Forcing Students to Pay More
- Tuition increases are not the answer to underinvestment in CUNY. Public higher education’s ability to raise revenue has been interpreted by New York State as permission to cut appropriations.
- Whenever the state withdraws funding from CUNY, it taxes students by increasing tuition, with little benefit to CUNY’s bottom line.
–In FY 1990/91, tuition and fees as a portion of CUNY’s total budget were 21.4%.
–In FY 2010/11, tuition and fees as a portion of CUNY’s total budget are 41.9%.
- The result? Students are paying more and CUNY is getting less.
The Tuition Assistance Program (TAP) Will Not Reduce the Hardship of Tuition Hikes
- Students are shouldering a greater share of the burden of funding CUNY even when TAP is taken into account. Students’ out-of-pocket cost (tuition minus TAP aid) as a proportion of the CUNY budget has increased from 16.5% to 33.5% since 1990-91.

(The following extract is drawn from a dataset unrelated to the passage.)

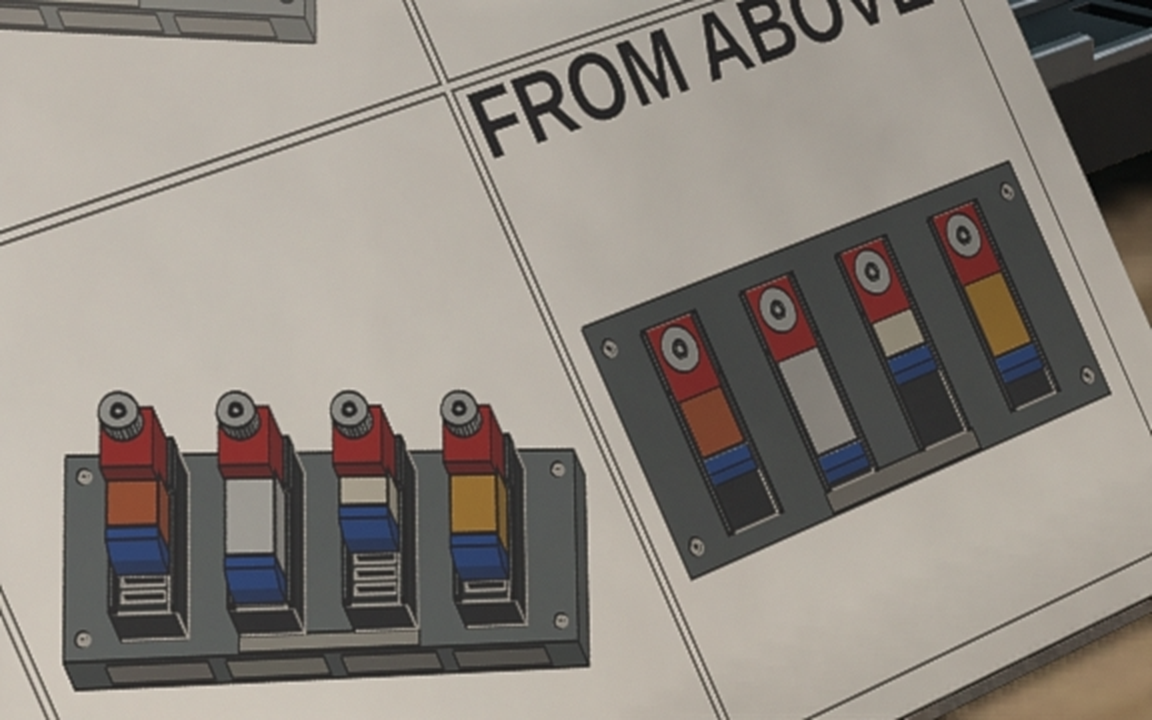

- Some of the neediest students at CUNY attend the University part-time. Most low-income part-time students do not benefit from TAP. In 2009, CUNY enrolled 77,789 part-time students. HESC data estimated that only 142 part-time CUNY students received TAP that year.

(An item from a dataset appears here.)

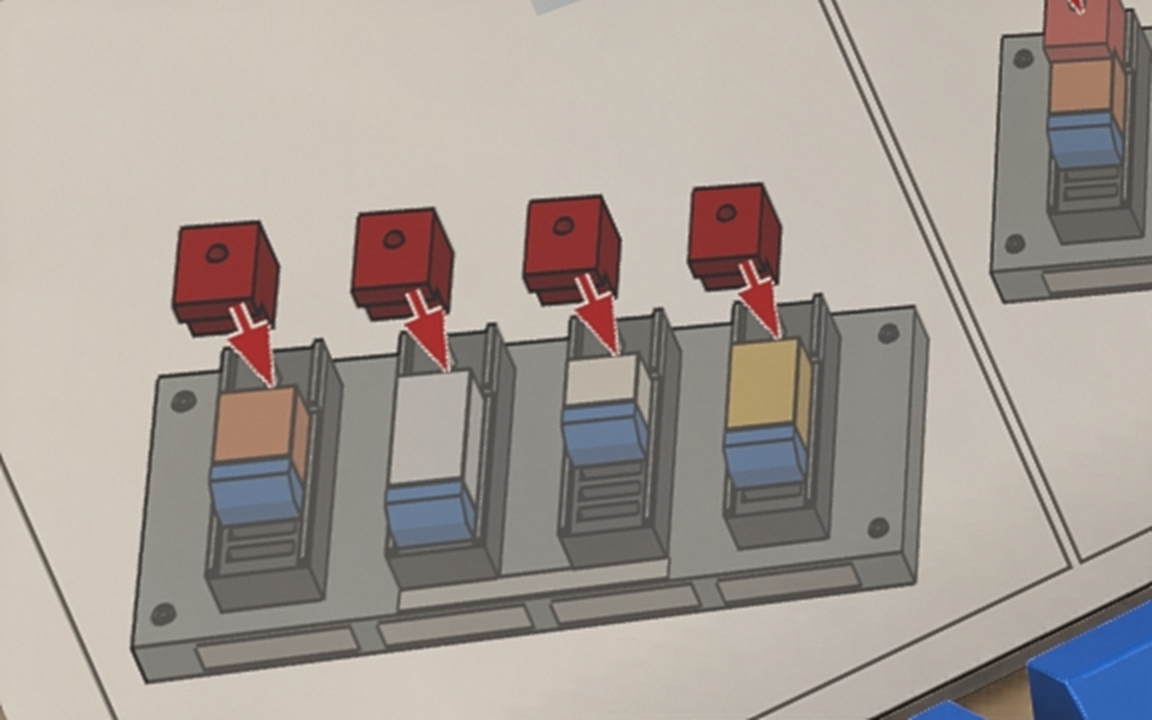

- 20,000 low-income students whose financial aid is determined by TAP’s Independent Awards Schedule —essentially New York City’s working poor—are unduly harmed by tuition hikes because they are subject to an eligibility schedule for TAP that has not been adjusted since 1994.
- Students who have exhausted their financial aid are also particularly vulnerable to tuition hikes. For the 2009-10 academic year, HESC estimated that 8,145 CUNY students exhausted their TAP eligibility before they graduated.

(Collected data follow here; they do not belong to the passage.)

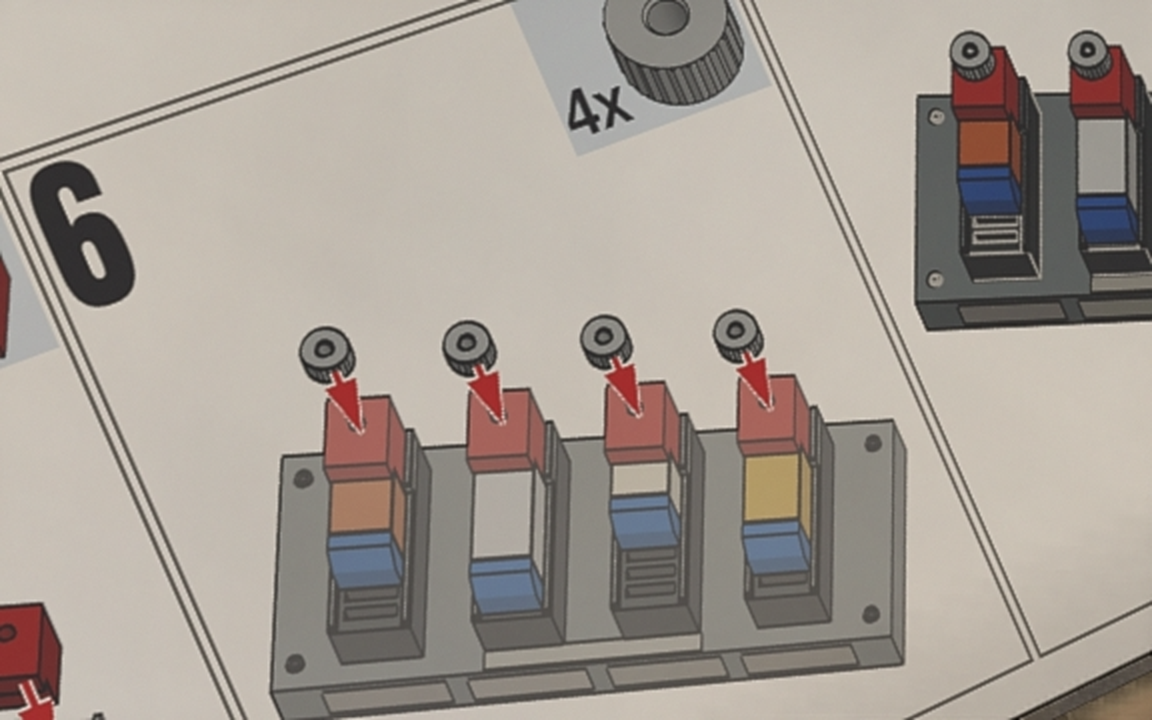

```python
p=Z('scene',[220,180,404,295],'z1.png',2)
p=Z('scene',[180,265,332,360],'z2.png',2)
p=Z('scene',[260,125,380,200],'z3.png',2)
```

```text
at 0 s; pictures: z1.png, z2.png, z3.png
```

- The Governor’s continuation of most of last year’s TAP cuts and changes will amplify the effect of the recent tuition hike. Elimination of graduate student TAP awards and the leveling-down of eligibility standards for independent married students without dependents will hurt CUNY students. The Governor’s acceptance of more stringent Standards of Academic Progress for TAP should be of particular concern. Even under the previous standards—the standards that were in place before this year—10,543 students lost their financial aid.
Privatization and Public Private Partnerships are Not the Solution to Lack of Funding
- Public-Private Partnerships and other PHEEIA-type proposals are not the answer to CUNY’s funding needs.
- Innovation, additional funds from patents, and creative arrangements with non-profits and the corporate sector will flow from increased public investment.
- If CUNY were fully funded, we would have four to five thousand more full-time faculty with a workload that would allow for more cutting-edge research and the consequent social and economic contributions to New York. Without the necessary public investment, we will continue to struggle and not be able to realize our full potential.
Revenue and Investment in CUNY is the Solution
- There are many revenue-generating proposals that would be appropriate at this time, for example:
–Extending the Personal Income Tax surcharge (the “millionaires tax”)
–Closing corporate loopholes, including the treatment of hedge fund managers’ income
–Retaining a portion of the stock transfer tax
New York needs to rebuild, not destroy. Public investment in CUNY makes sense.